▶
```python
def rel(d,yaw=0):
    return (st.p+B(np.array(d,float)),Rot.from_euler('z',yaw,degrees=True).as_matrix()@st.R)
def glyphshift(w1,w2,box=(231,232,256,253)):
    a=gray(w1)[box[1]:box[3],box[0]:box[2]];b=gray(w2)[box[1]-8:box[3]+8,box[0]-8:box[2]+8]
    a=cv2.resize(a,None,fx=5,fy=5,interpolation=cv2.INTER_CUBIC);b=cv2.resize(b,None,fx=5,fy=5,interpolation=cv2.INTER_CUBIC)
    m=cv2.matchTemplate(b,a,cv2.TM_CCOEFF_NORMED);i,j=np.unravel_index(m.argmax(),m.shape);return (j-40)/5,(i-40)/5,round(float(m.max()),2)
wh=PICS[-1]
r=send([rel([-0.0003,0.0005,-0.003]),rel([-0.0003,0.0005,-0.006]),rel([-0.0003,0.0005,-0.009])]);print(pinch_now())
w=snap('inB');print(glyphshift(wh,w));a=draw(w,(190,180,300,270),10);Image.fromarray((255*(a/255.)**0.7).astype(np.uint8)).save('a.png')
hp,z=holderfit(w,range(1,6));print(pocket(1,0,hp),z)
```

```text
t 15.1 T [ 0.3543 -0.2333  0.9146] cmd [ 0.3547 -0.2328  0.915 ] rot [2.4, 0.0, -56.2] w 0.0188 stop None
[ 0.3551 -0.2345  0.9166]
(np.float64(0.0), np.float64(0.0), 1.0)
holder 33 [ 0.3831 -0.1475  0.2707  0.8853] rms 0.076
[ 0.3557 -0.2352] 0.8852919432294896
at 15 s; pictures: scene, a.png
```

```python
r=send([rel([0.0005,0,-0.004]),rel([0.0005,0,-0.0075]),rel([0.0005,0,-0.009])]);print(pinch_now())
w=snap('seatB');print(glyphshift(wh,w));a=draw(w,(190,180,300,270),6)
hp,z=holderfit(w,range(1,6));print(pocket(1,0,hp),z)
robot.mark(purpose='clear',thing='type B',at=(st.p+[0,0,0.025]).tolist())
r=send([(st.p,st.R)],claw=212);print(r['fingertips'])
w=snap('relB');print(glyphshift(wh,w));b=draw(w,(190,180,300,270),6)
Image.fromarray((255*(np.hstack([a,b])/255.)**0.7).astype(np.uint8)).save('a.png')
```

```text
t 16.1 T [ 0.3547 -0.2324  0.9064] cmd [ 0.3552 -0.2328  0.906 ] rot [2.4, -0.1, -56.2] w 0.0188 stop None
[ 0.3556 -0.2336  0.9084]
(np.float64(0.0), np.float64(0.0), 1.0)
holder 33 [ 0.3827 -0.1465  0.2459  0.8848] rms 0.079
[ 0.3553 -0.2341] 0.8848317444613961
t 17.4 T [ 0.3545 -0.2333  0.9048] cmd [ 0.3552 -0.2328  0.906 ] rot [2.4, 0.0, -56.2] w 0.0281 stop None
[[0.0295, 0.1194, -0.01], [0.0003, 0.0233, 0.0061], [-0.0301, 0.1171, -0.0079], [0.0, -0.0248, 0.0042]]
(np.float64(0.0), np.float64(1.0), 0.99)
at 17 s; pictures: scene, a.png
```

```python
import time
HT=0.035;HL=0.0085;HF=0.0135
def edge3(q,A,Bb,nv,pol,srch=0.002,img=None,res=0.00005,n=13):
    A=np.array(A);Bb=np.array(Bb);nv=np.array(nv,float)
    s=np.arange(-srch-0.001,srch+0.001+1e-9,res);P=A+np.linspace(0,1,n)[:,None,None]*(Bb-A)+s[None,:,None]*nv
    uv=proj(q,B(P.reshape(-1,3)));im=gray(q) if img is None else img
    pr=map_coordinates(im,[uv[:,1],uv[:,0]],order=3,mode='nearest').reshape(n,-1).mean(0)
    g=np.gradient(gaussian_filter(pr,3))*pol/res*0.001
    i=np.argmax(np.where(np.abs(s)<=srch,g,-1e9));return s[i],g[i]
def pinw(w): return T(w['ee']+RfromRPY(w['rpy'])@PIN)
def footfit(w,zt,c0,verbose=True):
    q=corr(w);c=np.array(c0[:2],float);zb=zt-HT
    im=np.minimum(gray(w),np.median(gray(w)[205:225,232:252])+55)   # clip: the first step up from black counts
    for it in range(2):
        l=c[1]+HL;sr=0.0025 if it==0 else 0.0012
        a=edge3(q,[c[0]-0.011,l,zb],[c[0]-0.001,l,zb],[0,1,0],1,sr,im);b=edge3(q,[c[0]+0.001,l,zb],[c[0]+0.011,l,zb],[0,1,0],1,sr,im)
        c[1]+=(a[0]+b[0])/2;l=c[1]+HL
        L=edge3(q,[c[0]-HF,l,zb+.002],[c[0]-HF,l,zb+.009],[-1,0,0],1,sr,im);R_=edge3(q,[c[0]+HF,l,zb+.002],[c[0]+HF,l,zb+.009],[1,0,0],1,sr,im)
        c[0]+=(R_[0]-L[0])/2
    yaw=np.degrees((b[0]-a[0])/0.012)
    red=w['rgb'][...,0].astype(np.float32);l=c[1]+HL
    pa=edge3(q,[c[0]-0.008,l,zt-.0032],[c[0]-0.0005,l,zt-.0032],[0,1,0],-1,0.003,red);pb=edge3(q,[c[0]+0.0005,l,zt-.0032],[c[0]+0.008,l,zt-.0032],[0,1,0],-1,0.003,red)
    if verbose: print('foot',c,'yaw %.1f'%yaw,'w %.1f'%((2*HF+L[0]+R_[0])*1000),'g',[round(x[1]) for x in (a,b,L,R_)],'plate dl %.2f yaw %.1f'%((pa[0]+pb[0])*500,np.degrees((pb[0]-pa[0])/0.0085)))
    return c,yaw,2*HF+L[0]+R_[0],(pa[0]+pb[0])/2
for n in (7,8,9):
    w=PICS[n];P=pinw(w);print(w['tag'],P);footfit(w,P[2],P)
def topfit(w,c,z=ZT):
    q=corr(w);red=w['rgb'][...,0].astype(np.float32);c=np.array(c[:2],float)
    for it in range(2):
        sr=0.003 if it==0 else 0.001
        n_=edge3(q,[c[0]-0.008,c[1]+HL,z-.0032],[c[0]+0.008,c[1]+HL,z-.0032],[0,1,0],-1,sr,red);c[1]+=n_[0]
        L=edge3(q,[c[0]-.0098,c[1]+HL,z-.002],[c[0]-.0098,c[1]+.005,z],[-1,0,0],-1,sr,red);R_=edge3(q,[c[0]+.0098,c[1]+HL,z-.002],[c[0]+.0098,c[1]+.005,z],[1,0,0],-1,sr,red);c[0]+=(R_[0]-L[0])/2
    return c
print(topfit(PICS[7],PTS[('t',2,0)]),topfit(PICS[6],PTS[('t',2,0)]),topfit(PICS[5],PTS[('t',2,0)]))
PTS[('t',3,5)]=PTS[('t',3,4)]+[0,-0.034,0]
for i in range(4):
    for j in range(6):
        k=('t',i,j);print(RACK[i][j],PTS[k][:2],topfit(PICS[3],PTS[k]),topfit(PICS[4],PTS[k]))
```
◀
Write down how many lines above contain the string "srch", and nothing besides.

3